Dr. Kaplan understood the urgent need, which remains to this day, to attract more physicians to the field of rheumatology. In his 1994 ACR presidential address, published in Arthritis & Rheumatism, he strongly voiced his concern, “I am more worried that patients with rheumatic disease in the next century will not have available the expertise of a specialist in rheumatic diseases. I am worried about the long-term viability of our subspecialty.”

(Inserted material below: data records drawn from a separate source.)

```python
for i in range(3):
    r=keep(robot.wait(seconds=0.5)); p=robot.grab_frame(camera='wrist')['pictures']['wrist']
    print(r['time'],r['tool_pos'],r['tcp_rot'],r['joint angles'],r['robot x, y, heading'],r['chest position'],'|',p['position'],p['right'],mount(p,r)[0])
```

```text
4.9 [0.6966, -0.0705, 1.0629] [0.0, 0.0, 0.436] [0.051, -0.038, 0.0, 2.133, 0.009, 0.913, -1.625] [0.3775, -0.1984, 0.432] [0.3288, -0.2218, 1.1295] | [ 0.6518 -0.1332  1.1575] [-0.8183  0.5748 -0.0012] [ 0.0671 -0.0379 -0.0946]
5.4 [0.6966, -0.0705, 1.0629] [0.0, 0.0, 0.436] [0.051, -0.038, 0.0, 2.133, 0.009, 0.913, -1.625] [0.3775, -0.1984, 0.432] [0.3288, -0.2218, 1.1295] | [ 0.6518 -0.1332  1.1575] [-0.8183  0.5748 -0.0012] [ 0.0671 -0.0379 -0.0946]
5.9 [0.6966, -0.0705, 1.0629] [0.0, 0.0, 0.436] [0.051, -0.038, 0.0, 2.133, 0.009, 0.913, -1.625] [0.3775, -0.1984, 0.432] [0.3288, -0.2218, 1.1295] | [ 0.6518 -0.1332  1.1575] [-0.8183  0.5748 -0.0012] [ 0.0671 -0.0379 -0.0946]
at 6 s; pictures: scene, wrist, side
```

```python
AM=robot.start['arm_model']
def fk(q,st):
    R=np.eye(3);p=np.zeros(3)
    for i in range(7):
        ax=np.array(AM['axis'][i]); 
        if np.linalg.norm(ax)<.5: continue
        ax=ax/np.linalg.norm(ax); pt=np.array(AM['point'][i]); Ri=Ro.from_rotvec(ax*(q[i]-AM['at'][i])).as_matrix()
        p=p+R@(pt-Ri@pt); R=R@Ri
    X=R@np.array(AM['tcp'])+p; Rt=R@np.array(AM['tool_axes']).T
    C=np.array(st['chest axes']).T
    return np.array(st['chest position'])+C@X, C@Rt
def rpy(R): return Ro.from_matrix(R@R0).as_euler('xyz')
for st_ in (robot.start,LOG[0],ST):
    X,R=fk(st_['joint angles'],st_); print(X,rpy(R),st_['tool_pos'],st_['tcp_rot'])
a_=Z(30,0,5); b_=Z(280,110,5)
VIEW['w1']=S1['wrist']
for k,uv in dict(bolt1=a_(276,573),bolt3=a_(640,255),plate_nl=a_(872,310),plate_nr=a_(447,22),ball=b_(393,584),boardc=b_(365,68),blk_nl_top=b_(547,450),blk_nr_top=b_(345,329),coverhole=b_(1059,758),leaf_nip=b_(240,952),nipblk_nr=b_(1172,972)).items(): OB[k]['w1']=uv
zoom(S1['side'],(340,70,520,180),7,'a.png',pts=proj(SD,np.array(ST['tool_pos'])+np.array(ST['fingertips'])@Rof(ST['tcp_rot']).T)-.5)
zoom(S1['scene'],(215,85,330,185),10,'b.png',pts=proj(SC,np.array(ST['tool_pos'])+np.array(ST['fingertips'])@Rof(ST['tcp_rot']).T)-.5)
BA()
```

He advocated for looking for candidates as early as medical school or at the post-graduate level. His strategy also encompassed identifying those with leadership potential and takes pride in recruiting Elizabeth Tindall, MD, Neal Birnbaum, MD, Joe Croft, MD, and James O’Dell, MD, to serve in the ACR, all of whom later served as ACR presidents. Family members are fair game to Dr. Kaplan as well. His presidential address was actually titled, “My Granddaughter, the Rheumatologist.” Michelle was just seven-and-a-half years old at the time, but he opened with a bold statement that he would like her to become a rheumatologist. As it turns out, Michelle did not go into medicine, but into psychology. She now has a 6-year-old son, Drake. I told Dr. Kaplan, “Maybe your great-grandson will be the rheumatologist”—nothing like a ray of hope to brighten the day for a retired rheumatologist.
Honors & Awards
Throughout his professional career, Dr. Kaplan was honored with several awards. He was inducted as an ACR Master (1995) and was the recipient of the Paulding Phelps Award for outstanding service to patients, community and the practice of medicine (1996).
The award he is most proud of is the ACR Presidential Gold Medal, which he received in 2012. The Presidential Gold Medal is the highest award that the ACR can bestow, in recognition of outstanding achievements in rheumatology over an entire career. It had never been given to a rheumatologist in private practice until Dr. Kaplan. Such a befitting honor for someone who served our specialty and championed the cause of rheumatologists around the country who dedicate their lives to treating patients day in and day out.